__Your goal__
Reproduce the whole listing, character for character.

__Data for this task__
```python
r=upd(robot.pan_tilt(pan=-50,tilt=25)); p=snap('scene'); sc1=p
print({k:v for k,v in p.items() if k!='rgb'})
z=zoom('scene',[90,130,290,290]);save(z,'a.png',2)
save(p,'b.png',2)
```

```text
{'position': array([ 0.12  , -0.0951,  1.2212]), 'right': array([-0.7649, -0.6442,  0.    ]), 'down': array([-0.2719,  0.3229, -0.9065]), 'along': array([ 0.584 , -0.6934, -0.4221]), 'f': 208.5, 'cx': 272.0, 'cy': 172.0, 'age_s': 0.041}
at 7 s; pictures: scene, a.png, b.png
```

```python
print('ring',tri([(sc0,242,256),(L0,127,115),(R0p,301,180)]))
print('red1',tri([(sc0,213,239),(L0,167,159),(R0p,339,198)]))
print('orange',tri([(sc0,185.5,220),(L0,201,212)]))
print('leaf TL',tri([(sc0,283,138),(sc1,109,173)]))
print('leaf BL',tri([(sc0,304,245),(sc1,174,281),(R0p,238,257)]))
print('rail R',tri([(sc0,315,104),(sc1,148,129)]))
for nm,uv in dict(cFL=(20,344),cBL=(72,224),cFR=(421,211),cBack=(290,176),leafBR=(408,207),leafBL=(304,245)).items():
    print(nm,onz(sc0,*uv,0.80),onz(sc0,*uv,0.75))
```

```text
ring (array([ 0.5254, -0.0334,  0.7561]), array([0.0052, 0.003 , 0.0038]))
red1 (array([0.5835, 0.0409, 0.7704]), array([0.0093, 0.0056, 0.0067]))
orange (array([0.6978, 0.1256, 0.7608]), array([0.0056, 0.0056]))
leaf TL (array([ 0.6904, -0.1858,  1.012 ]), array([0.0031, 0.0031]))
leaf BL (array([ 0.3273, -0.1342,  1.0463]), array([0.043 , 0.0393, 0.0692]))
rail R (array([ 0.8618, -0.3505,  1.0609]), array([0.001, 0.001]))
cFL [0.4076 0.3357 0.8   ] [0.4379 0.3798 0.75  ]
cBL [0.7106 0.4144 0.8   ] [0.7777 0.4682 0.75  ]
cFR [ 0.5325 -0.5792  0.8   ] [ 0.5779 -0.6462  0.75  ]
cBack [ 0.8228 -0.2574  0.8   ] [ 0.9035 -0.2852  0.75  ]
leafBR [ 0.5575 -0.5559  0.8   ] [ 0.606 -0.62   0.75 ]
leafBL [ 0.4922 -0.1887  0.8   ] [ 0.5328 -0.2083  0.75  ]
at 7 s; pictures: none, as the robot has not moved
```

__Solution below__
```python
r=upd(robot.pan_tilt(pan=-50,tilt=25)); p=snap('scene'); sc1=p
print({k:v for k,v in p.items() if k!='rgb'})
z=zoom('scene',[90,130,290,290]);save(z,'a.png',2)
save(p,'b.png',2)
```

```text
{'position': array([ 0.12  , -0.0951,  1.2212]), 'right': array([-0.7649, -0.6442,  0.    ]), 'down': array([-0.2719,  0.3229, -0.9065]), 'along': array([ 0.584 , -0.6934, -0.4221]), 'f': 208.5, 'cx': 272.0, 'cy': 172.0, 'age_s': 0.041}
at 7 s; pictures: scene, a.png, b.png
```

```python
print('ring',tri([(sc0,242,256),(L0,127,115),(R0p,301,180)]))
print('red1',tri([(sc0,213,239),(L0,167,159),(R0p,339,198)]))
print('orange',tri([(sc0,185.5,220),(L0,201,212)]))
print('leaf TL',tri([(sc0,283,138),(sc1,109,173)]))
print('leaf BL',tri([(sc0,304,245),(sc1,174,281),(R0p,238,257)]))
print('rail R',tri([(sc0,315,104),(sc1,148,129)]))
for nm,uv in dict(cFL=(20,344),cBL=(72,224),cFR=(421,211),cBack=(290,176),leafBR=(408,207),leafBL=(304,245)).items():
    print(nm,onz(sc0,*uv,0.80),onz(sc0,*uv,0.75))
```

```text
ring (array([ 0.5254, -0.0334,  0.7561]), array([0.0052, 0.003 , 0.0038]))
red1 (array([0.5835, 0.0409, 0.7704]), array([0.0093, 0.0056, 0.0067]))
orange (array([0.6978, 0.1256, 0.7608]), array([0.0056, 0.0056]))
leaf TL (array([ 0.6904, -0.1858,  1.012 ]), array([0.0031, 0.0031]))
leaf BL (array([ 0.3273, -0.1342,  1.0463]), array([0.043 , 0.0393, 0.0692]))
rail R (array([ 0.8618, -0.3505,  1.0609]), array([0.001, 0.001]))
cFL [0.4076 0.3357 0.8   ] [0.4379 0.3798 0.75  ]
cBL [0.7106 0.4144 0.8   ] [0.7777 0.4682 0.75  ]
cFR [ 0.5325 -0.5792  0.8   ] [ 0.5779 -0.6462  0.75  ]
cBack [ 0.8228 -0.2574  0.8   ] [ 0.9035 -0.2852  0.75  ]
leafBR [ 0.5575 -0.5559  0.8   ] [ 0.606 -0.62   0.75 ]
leafBL [ 0.4922 -0.1887  0.8   ] [ 0.5328 -0.2083  0.75  ]
at 7 s; pictures: none, as the robot has not moved
```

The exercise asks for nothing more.